Rozpoczynamy nasz nowy nieregularny cykl: Podgórskie sklepy z tradycją. Będziemy opowiadać o sklepach, które od wielu lat funkcjonują w Podgórzu, a także o ludziach, którzy je prowadzą. Na początek Anna Maria Dewocjonalia.

Pani Anna samodzielnie od wielu lat prowadzi sklep z dewocjonaliami, który stworzyła jej Mama. Miejsce mocno zakorzenione na mapie Podgórza, 19 marca 2021 roku będzie obchodzić swoje 30 urodziny.

Skąd pojawił się pomysł powstania sklepu?

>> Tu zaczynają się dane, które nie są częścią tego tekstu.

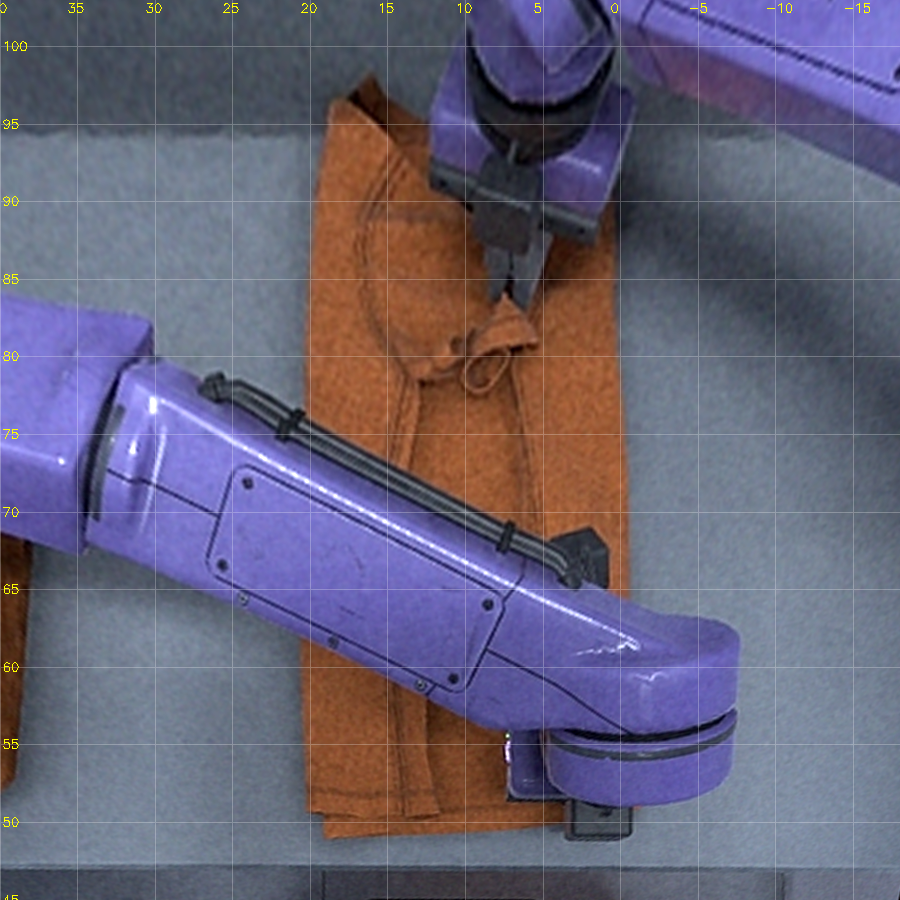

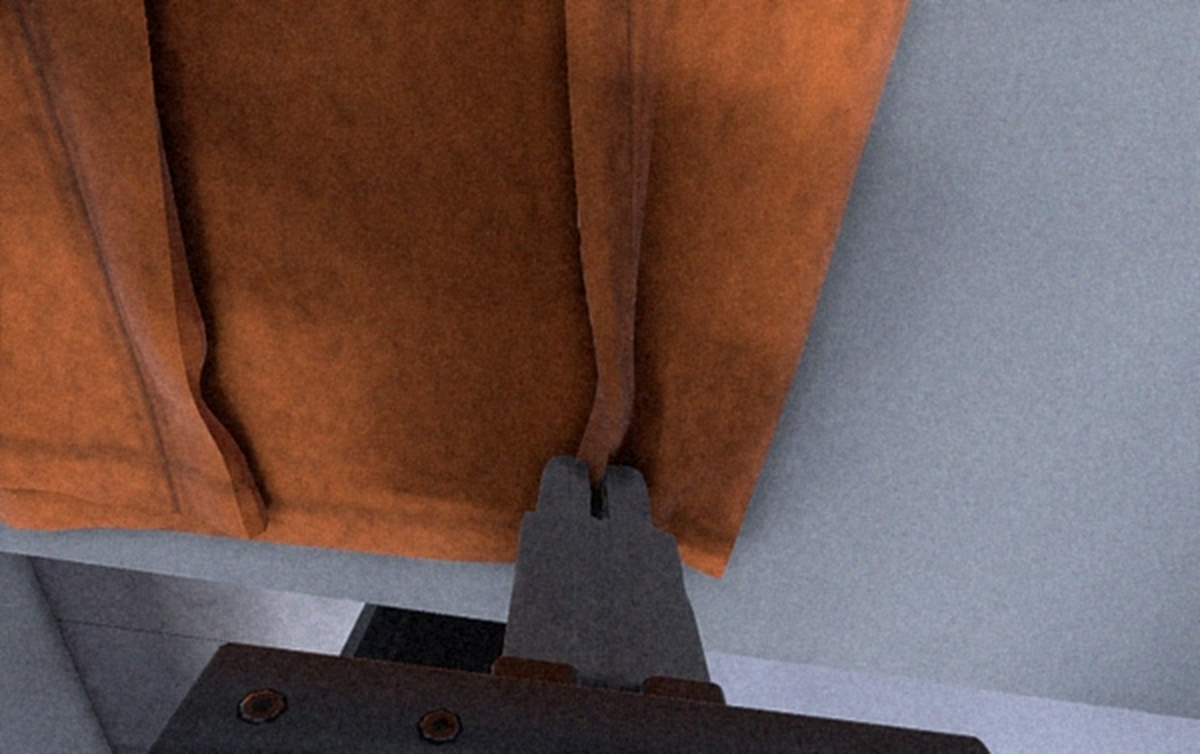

Na pomysł powstania sklepu wpadła Mamusia – Aleksandra Żeglecka-Szewczyk (z domu Górska), która bardzo udzielała się w życiu religijnym, m.in. organizowała pielgrzymki i wycieczki. Do otwarcia sklepu dodatkowo zachęcili ją znajomi.  Zarządzała sklepem do ostatnich swych dni (zmarła w 2019 r).

Dlaczego Podgórze?

Mamusia szukała odpowiedniego miejsca i wypatrzyła obecną siedzibę. Przed powstaniem sklepu podwórko nie było handlowe. Miejsce nadawało się do remontu. Mamusia tchnęła w nie życie.
Nasza Rodzina pochodzi z Podgórza. Mamusia i ja urodziłyśmy się na ulicy Zamoyskiego, w mieszkaniu po dziadkach. Do dzisiaj w tym miejscu mieszka moja siostra. Byłam chrzczona w Kościele św. Józefa i wychowałam się w Podgórzu. Nasza rodzina, czyli dziadek i wujkowie prowadzili na ulicy Kalwaryjskiej warsztat zegarmistrzowski – w miejscu, w którym obecnie znajdują się sklep z zabawkami oraz bank. Wcześniej oprócz zegarmistrza w tym miejscu był optyk.

Jaki asortyment znajdziemy u Pani w sklepie?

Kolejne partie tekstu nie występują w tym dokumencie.